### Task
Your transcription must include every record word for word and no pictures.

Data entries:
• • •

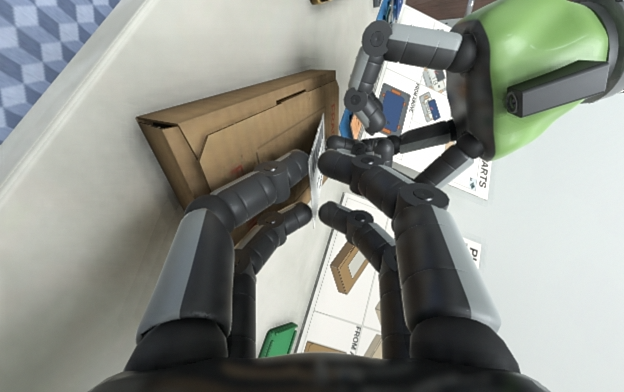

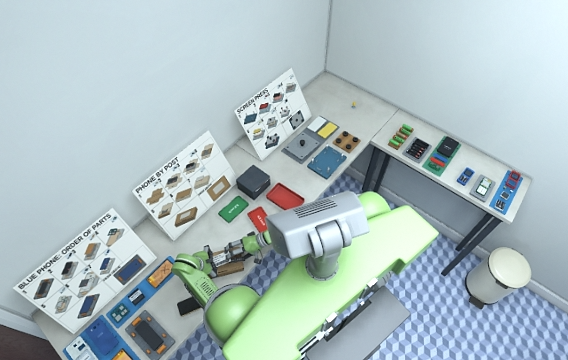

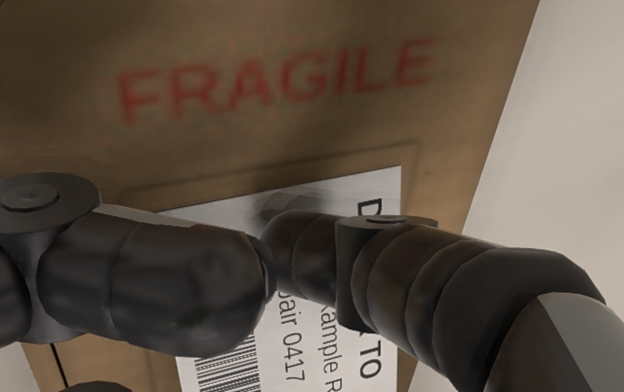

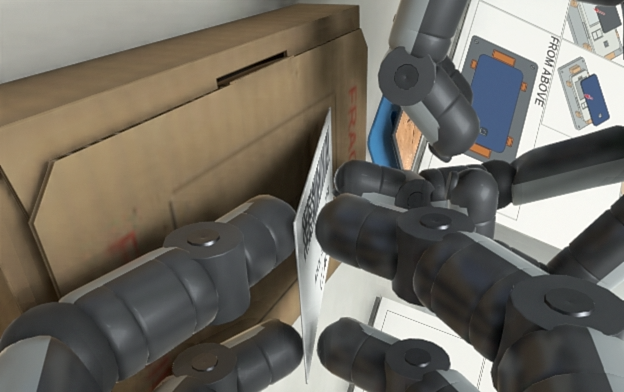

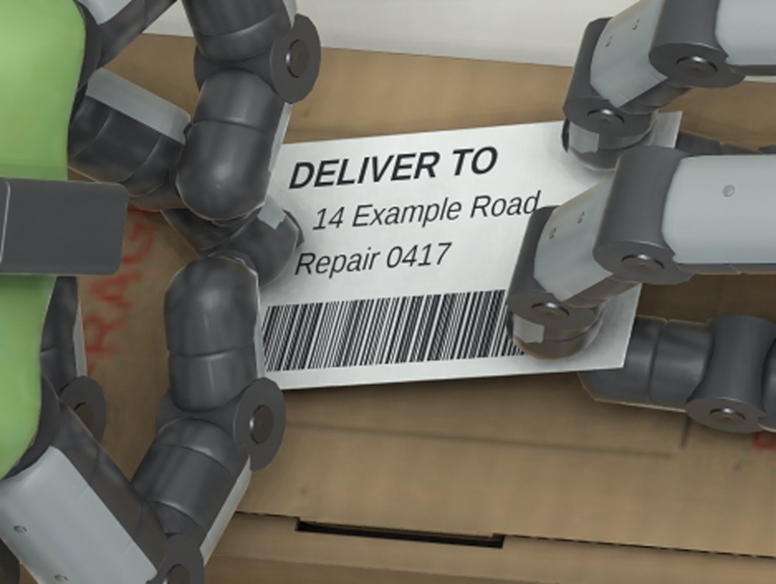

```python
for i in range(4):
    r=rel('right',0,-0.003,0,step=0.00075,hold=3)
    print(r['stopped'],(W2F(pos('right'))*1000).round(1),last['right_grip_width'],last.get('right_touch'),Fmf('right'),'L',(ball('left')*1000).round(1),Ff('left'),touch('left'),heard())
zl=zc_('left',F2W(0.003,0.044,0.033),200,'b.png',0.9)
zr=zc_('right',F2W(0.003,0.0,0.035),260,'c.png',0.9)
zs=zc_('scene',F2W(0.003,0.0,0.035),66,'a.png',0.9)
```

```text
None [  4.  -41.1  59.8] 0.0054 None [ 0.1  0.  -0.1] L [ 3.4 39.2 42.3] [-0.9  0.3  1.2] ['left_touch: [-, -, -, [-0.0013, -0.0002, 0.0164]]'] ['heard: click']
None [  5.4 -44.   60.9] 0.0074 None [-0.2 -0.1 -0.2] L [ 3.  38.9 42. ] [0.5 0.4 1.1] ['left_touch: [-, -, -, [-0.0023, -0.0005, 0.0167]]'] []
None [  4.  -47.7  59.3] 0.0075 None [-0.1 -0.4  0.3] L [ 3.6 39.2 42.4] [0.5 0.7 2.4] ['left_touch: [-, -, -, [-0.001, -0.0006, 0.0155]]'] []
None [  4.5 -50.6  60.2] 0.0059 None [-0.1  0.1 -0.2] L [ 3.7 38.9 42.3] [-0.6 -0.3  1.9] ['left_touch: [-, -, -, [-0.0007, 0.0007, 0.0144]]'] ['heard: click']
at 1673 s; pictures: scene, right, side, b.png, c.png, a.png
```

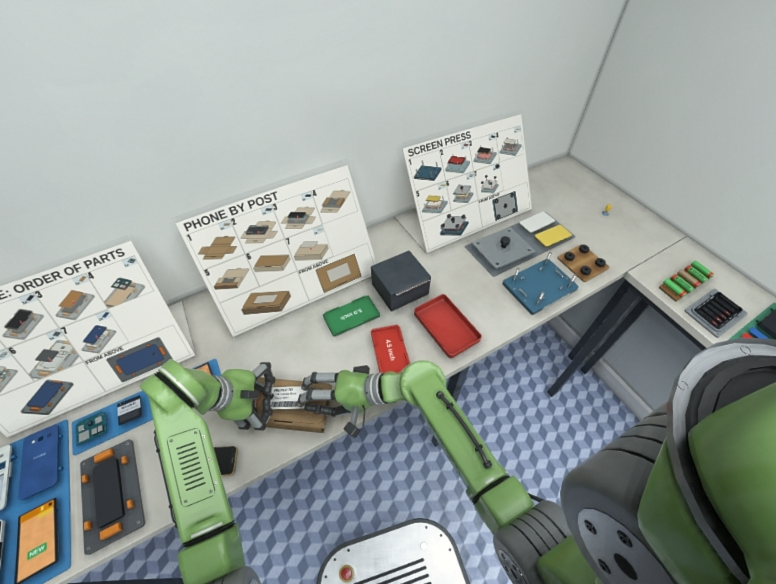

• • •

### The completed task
```python
for i in range(4):
    r=rel('right',0,-0.003,0,step=0.00075,hold=3)
    print(r['stopped'],(W2F(pos('right'))*1000).round(1),last['right_grip_width'],last.get('right_touch'),Fmf('right'),'L',(ball('left')*1000).round(1),Ff('left'),touch('left'),heard())
zl=zc_('left',F2W(0.003,0.044,0.033),200,'b.png',0.9)
zr=zc_('right',F2W(0.003,0.0,0.035),260,'c.png',0.9)
zs=zc_('scene',F2W(0.003,0.0,0.035),66,'a.png',0.9)
```

```text
None [  4.  -41.1  59.8] 0.0054 None [ 0.1  0.  -0.1] L [ 3.4 39.2 42.3] [-0.9  0.3  1.2] ['left_touch: [-, -, -, [-0.0013, -0.0002, 0.0164]]'] ['heard: click']
None [  5.4 -44.   60.9] 0.0074 None [-0.2 -0.1 -0.2] L [ 3.  38.9 42. ] [0.5 0.4 1.1] ['left_touch: [-, -, -, [-0.0023, -0.0005, 0.0167]]'] []
None [  4.  -47.7  59.3] 0.0075 None [-0.1 -0.4  0.3] L [ 3.6 39.2 42.4] [0.5 0.7 2.4] ['left_touch: [-, -, -, [-0.001, -0.0006, 0.0155]]'] []
None [  4.5 -50.6  60.2] 0.0059 None [-0.1  0.1 -0.2] L [ 3.7 38.9 42.3] [-0.6 -0.3  1.9] ['left_touch: [-, -, -, [-0.0007, 0.0007, 0.0144]]'] ['heard: click']
at 1673 s; pictures: scene, right, side, b.png, c.png, a.png
```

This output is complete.